手电可不用顾忌打开,故而也看清楚了长毛怪的真正形态。
从外形看,长毛怪与人形类似,但没有人会是这般长满全身毛的,而且比人要高大,背却是拱着,手臂颀长,倒是在腰腹之间还围了遮掩物,发绿的眼睛在长毛后面闪烁着幽光。这世上与人长得最像的就是猴科类,猿猴、狒狒、猩猩,这些都有可能,但都又不像。因为这些动物包括猴子,脸上也不会长如此长的毛,并且眼睛也不会发绿。所以分析一圈,还是没分析出来这长毛怪到底是什么动物。
以当前形势来看,我判断从蛇那边突破的可能性要大一些,蛇的体型相对而言要小,若是能抓住时机一举斩杀,或许就可以绝处逢生。
目之所及,蛇背后并非是死路,这条通道还通向幽深处,但后面是否还有什么等着我们不可知。
思虑过一圈,我压低声把想法讲给了陆续听,但就在陆续准备行动时,突然长毛怪一个纵跃扑向我,来势不但猛而且快,我能做得条件反射就是抬手护住头。肩膀被外力扣住,我用力一沉肩,缩开了身体,这时陆续也已出手,凛凛劲风擦着我脸旁而过。我本能地抬脚去踢对方的膝盖骨,但踢上去后却犹如踢在石头上一般坚硬,大约隔了两秒,长毛怪似乎才反应过来疼,嗤着声退开了。
只见它揉了揉肩膀,又附身去揉膝盖,我与陆续对视一眼,改变策略,冲长毛怪这方。毕竟被毒蛇咬一口可不是开玩笑的,而且后方也许还有更凶猛的动物等着我们,而来时路却是熟悉的。
我以飞快的速度冲向长毛怪,就在到它咫尺时,双手撑墙,脚下腾空,一个用力从低矮了头的长毛怪头顶飞身而过。当我着地翻滚时,直觉向后看,这需要一个与陆续的默契配合,他必须在我跃过的同时也起跳,两人同时翻过长毛怪头顶,否则他将会失去先机,而被夹在中间。

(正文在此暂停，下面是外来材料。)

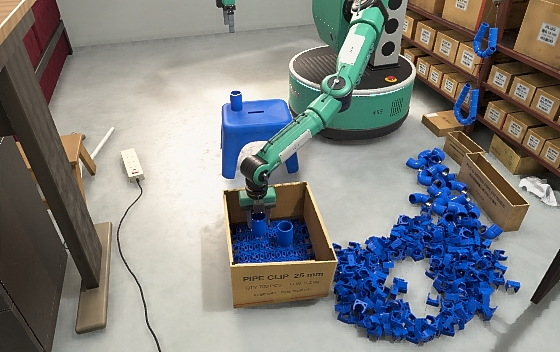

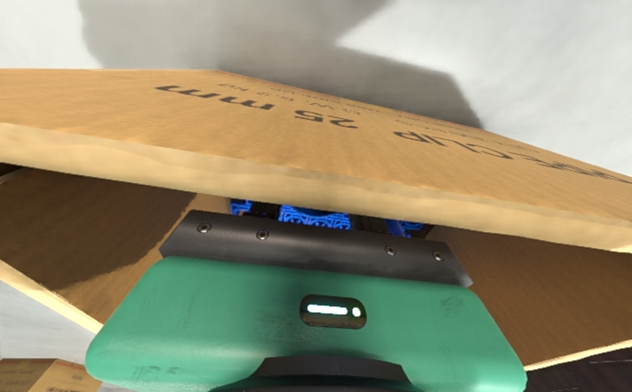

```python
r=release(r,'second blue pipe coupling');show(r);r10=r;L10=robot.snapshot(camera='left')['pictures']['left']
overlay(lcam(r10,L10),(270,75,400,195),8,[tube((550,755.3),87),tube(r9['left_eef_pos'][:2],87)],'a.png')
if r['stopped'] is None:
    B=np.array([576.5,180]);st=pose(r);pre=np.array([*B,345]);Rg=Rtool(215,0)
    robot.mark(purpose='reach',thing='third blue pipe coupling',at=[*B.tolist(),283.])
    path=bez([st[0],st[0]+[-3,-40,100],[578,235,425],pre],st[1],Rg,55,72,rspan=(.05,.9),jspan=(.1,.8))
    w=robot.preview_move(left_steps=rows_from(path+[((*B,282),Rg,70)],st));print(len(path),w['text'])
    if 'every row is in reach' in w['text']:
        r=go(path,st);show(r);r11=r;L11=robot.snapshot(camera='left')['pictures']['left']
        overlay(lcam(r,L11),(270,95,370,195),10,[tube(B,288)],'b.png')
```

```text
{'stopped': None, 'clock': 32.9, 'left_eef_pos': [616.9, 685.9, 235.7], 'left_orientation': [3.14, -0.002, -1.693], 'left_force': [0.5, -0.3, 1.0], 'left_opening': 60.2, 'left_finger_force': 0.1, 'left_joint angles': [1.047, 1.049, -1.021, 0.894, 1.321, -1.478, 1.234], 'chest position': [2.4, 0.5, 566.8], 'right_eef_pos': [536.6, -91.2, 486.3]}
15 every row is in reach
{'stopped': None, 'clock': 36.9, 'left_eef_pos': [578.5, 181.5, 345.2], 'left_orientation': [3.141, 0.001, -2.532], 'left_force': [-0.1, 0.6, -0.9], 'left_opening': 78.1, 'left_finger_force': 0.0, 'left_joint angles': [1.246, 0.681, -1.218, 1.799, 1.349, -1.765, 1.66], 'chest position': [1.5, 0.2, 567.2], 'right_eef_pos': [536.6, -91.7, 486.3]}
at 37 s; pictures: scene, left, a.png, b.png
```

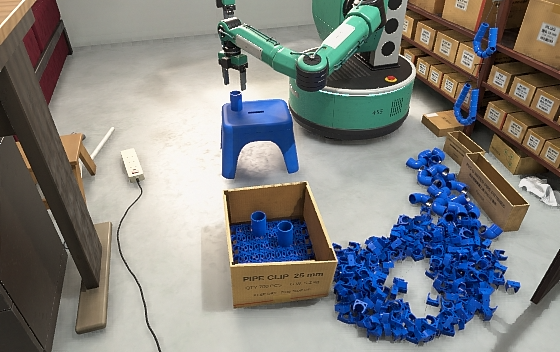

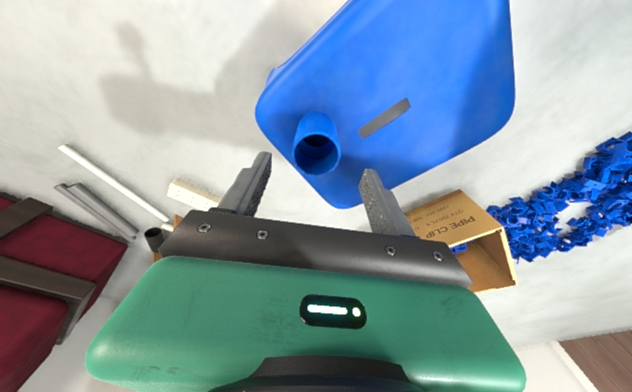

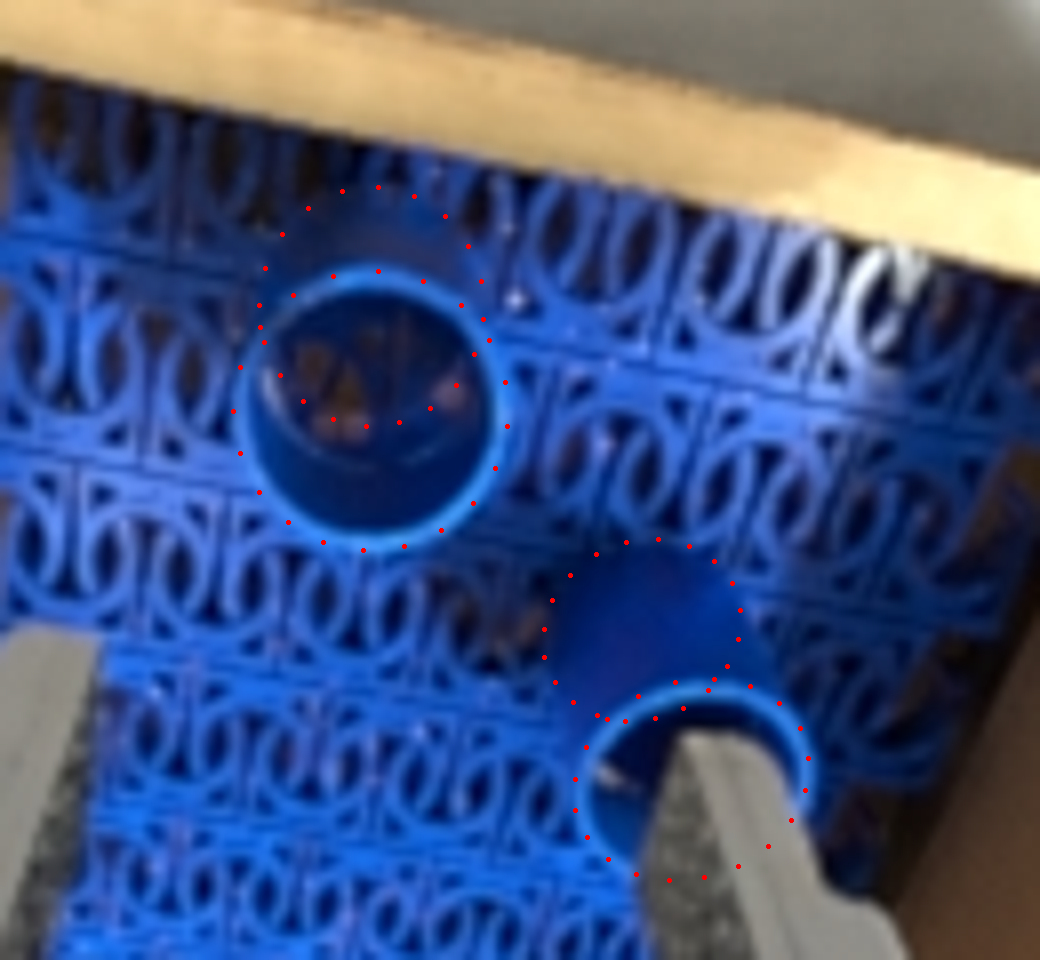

但回眸时,我却怔住了,陆续根本就没按刚才眼神中交流的那般做,而是双手抱住了长毛怪将之扑倒在了地上,抬头就对我吼“小九,走”
、70逆境求生中
该死的,我低咒出声,这人英雄主义情结又犯了若非时机不对,我真要拿东西撬开他脑子看看,到底装了什么。这种时候我能丢下他一个人逃生
返身而回,一把拽住陆续的后领,提了提没提动,他被长毛怪给箍住了肩膀。低头时,刚好与长毛怪的绿幽目光对上,有那么一瞬我微愣,但很快反应过来,手刀劈向它的腕间,它吃疼松开。

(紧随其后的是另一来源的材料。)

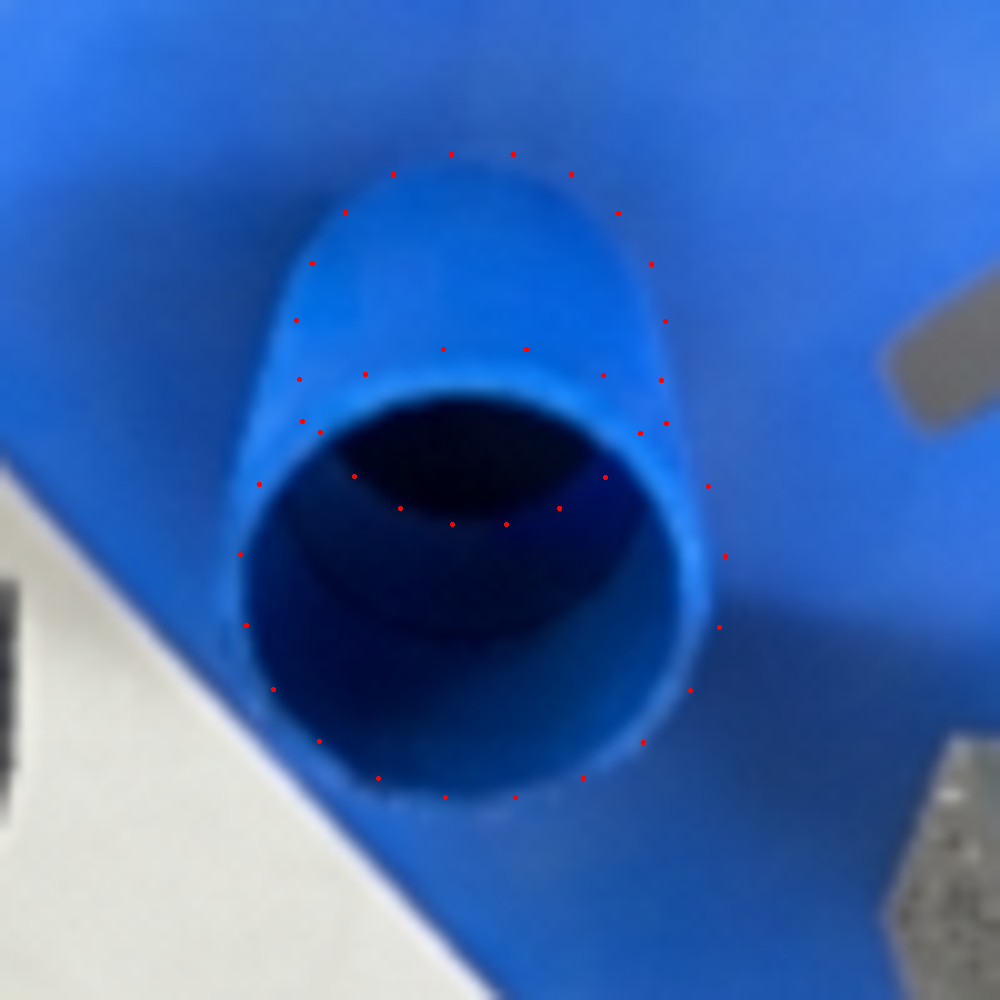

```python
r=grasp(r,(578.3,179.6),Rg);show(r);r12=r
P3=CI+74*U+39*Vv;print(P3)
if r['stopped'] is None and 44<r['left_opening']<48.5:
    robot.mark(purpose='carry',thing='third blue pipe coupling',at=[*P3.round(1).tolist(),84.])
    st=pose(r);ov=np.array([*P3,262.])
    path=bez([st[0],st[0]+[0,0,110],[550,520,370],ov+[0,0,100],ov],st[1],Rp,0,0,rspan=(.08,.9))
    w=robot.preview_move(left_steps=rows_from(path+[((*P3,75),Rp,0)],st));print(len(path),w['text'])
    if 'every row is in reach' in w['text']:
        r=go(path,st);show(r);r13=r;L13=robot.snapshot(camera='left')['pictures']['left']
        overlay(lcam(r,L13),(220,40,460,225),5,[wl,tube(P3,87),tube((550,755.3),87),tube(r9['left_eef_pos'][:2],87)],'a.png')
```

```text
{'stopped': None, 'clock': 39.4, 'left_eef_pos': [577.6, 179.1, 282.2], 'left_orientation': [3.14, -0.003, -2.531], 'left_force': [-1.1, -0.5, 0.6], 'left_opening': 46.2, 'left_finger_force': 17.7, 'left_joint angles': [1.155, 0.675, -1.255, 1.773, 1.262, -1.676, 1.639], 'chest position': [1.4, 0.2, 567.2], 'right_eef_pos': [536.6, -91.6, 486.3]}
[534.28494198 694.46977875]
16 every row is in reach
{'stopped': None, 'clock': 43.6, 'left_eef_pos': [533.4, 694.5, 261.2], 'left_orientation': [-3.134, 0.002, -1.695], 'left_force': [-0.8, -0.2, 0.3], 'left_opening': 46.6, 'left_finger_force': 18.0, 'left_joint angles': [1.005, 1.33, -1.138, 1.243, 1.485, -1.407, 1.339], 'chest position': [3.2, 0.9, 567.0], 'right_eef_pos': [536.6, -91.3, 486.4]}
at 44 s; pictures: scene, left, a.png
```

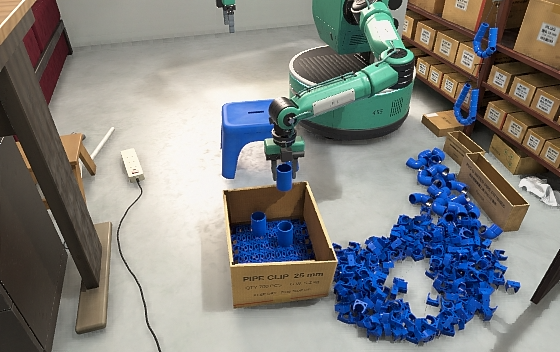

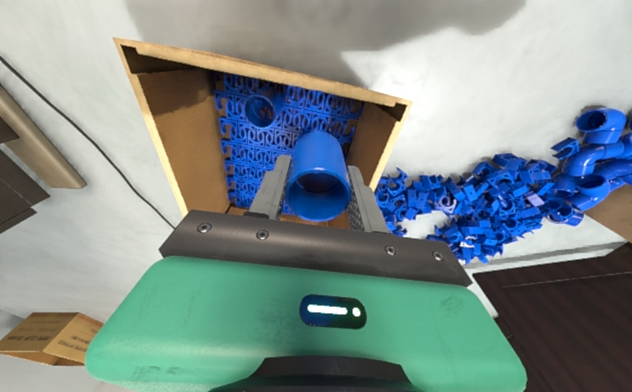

陆续这时倒脑子不打弯了,晓得配合我用手去抵两旁的石壁,再借由我提拉的力量,一下就把他从长毛怪身上给拉拽了过来,且推送向我身后。就在我要转身而撤时,腰间忽然被收住,毛茸茸的长臂紧紧箍住了我,这还是其次,它在拖着我疾速向后退。
“小九”陆续惊喊,但转眼之间,我离他已有十米之远,他反应过来后立即追来,可只觉脚旁什么擦过,低眼间就见那条三角头的黑皮蛇从我脚旁蹿到了前面,直觉惊呼出声“小心蛇”
可是陆续像没听到一般,仍然笔直冲来,而那扬高了脖颈有半米左右高的蛇,口中吐信随时准备攻击,这一幕看得我心提到嗓子眼。就在即将硬碰硬的瞬间,陆续忽然不知从哪抽出了一把长刀,一寸长一寸短,这时候长刀绝对要比原先的短匕首要有效。一刀横向而砍,划向蛇颈,但那蛇也灵活,脖颈一扭曲,刀刃就擦着蛇头而过了。

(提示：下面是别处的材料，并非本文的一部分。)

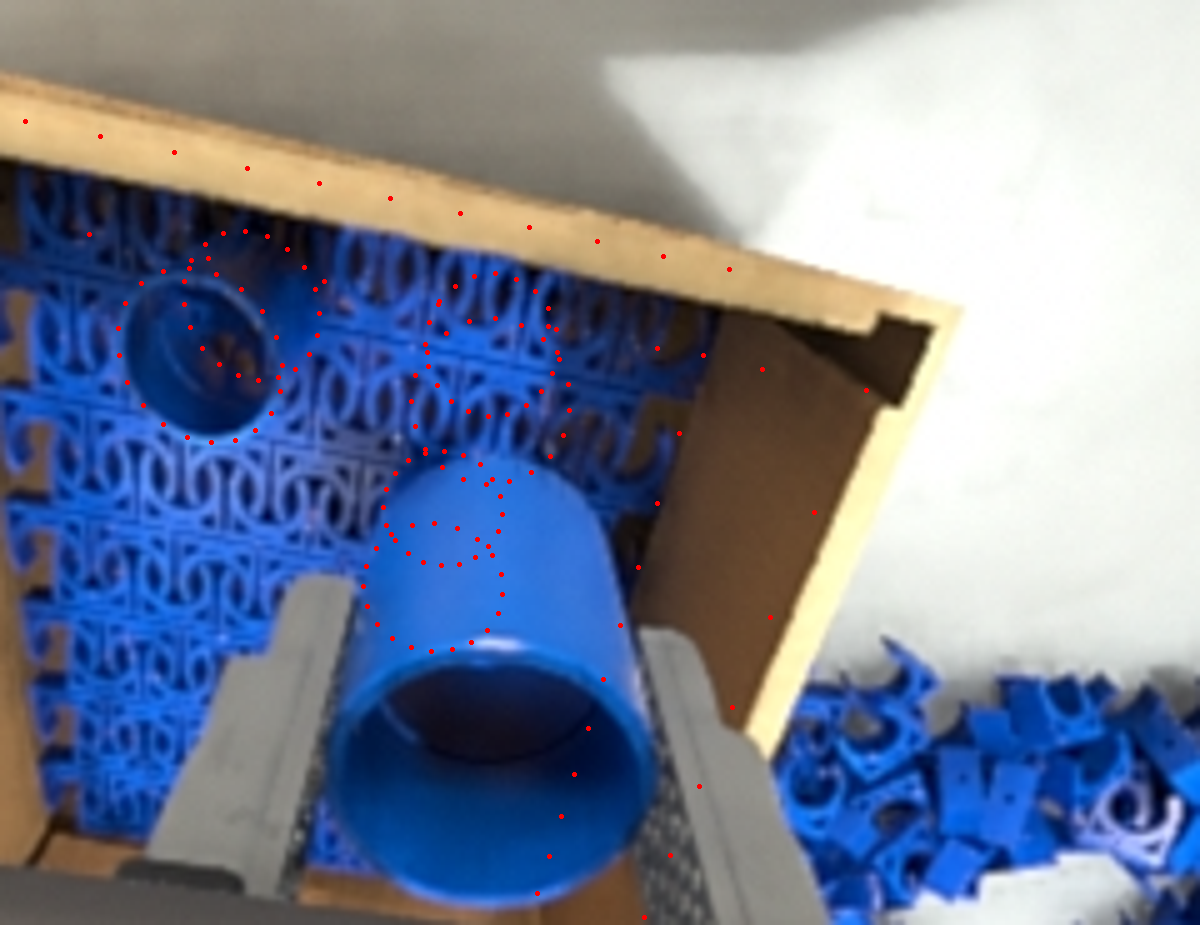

再是眨眼间,陆续抽刀再刺,却被那黑皮蛇反绞住,且极快地沿着刀身上盘。若这只是一条细蛇,陆续还能用力去甩脱,但手臂那么粗,刀被它一卷住,就形成了一股力量与之相抵抗。眼见蛇头即将盘延到他握刀柄的手处,忽然整条蛇身跌落在了地上,伴随同时的是金属声音。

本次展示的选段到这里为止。